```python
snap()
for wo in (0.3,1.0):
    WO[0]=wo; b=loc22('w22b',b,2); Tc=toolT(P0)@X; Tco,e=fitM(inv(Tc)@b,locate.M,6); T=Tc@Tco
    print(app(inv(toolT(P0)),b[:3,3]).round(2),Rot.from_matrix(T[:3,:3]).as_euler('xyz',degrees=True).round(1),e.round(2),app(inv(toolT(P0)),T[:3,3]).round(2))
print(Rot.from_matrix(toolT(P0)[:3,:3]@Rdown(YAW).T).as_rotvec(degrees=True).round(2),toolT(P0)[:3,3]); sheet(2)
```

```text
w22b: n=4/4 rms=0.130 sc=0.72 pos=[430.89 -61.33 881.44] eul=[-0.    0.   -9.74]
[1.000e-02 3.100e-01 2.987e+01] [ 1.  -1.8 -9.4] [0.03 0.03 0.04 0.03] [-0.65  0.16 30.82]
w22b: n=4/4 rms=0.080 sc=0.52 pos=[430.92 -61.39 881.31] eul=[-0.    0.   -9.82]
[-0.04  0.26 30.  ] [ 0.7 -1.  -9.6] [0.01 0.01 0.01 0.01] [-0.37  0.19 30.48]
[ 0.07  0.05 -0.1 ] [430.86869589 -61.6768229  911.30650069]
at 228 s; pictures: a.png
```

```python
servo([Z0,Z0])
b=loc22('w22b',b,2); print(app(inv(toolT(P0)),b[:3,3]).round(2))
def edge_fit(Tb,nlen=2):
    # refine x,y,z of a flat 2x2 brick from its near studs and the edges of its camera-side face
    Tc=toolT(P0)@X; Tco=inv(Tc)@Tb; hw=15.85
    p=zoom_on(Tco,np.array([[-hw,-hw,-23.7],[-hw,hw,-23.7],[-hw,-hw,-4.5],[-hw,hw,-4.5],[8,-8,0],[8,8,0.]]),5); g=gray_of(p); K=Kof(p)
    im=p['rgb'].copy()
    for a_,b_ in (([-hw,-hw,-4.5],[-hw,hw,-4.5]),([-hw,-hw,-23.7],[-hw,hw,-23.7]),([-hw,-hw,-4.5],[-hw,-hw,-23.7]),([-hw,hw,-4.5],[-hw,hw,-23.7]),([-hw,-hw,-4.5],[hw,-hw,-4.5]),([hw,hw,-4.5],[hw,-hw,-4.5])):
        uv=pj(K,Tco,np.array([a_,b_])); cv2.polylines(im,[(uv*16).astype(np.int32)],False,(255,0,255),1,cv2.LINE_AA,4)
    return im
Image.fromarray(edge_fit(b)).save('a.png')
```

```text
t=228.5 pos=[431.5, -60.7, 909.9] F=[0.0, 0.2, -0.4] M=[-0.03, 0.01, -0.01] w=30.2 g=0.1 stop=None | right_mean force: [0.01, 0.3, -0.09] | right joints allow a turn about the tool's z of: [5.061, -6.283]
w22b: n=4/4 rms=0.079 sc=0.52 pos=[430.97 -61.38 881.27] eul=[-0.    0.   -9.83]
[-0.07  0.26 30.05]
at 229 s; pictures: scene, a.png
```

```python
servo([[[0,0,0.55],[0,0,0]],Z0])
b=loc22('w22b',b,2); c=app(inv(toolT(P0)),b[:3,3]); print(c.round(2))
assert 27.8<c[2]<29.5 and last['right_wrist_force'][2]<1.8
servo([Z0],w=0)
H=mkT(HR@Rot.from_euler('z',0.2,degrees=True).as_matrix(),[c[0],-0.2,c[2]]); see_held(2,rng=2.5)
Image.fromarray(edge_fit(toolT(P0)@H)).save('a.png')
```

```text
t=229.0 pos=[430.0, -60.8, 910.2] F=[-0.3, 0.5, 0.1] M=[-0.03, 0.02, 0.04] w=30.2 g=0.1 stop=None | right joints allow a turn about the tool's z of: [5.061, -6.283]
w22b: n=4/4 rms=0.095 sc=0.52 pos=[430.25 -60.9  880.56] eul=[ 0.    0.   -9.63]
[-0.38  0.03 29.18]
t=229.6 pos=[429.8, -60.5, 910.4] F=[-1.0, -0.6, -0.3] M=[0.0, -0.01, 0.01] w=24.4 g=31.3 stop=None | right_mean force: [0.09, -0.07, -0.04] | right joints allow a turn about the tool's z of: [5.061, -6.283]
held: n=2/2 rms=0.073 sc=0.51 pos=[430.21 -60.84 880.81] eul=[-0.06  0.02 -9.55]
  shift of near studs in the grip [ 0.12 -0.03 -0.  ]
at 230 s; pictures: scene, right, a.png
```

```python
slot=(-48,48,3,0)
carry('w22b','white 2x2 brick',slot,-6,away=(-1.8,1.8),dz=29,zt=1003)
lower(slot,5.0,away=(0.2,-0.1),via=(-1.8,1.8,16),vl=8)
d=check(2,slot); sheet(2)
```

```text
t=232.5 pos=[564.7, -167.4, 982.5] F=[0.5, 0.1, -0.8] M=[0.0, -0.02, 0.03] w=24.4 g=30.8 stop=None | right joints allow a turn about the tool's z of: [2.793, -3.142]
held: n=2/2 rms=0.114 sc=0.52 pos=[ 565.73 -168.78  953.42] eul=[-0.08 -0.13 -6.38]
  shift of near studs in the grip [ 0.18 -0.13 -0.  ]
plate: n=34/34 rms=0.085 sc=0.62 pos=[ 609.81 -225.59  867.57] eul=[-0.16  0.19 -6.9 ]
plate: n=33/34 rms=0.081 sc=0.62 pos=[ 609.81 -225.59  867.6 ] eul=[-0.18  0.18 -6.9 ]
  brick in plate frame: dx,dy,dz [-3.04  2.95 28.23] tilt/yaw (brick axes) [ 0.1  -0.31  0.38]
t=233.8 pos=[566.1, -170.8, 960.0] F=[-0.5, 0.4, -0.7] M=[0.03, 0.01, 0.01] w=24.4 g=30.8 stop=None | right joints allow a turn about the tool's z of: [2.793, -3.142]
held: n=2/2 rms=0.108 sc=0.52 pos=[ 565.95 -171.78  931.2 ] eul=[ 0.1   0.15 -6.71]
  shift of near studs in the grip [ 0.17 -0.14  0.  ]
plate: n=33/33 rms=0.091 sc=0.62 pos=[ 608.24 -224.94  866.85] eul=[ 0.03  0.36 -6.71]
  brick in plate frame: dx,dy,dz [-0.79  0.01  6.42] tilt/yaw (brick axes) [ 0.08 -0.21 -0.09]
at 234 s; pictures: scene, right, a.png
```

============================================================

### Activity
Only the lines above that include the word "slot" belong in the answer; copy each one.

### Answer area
slot=(-48,48,3,0)
carry('w22b','white 2x2 brick',slot,-6,away=(-1.8,1.8),dz=29,zt=1003)
lower(slot,5.0,away=(0.2,-0.1),via=(-1.8,1.8,16),vl=8)
d=check(2,slot); sheet(2)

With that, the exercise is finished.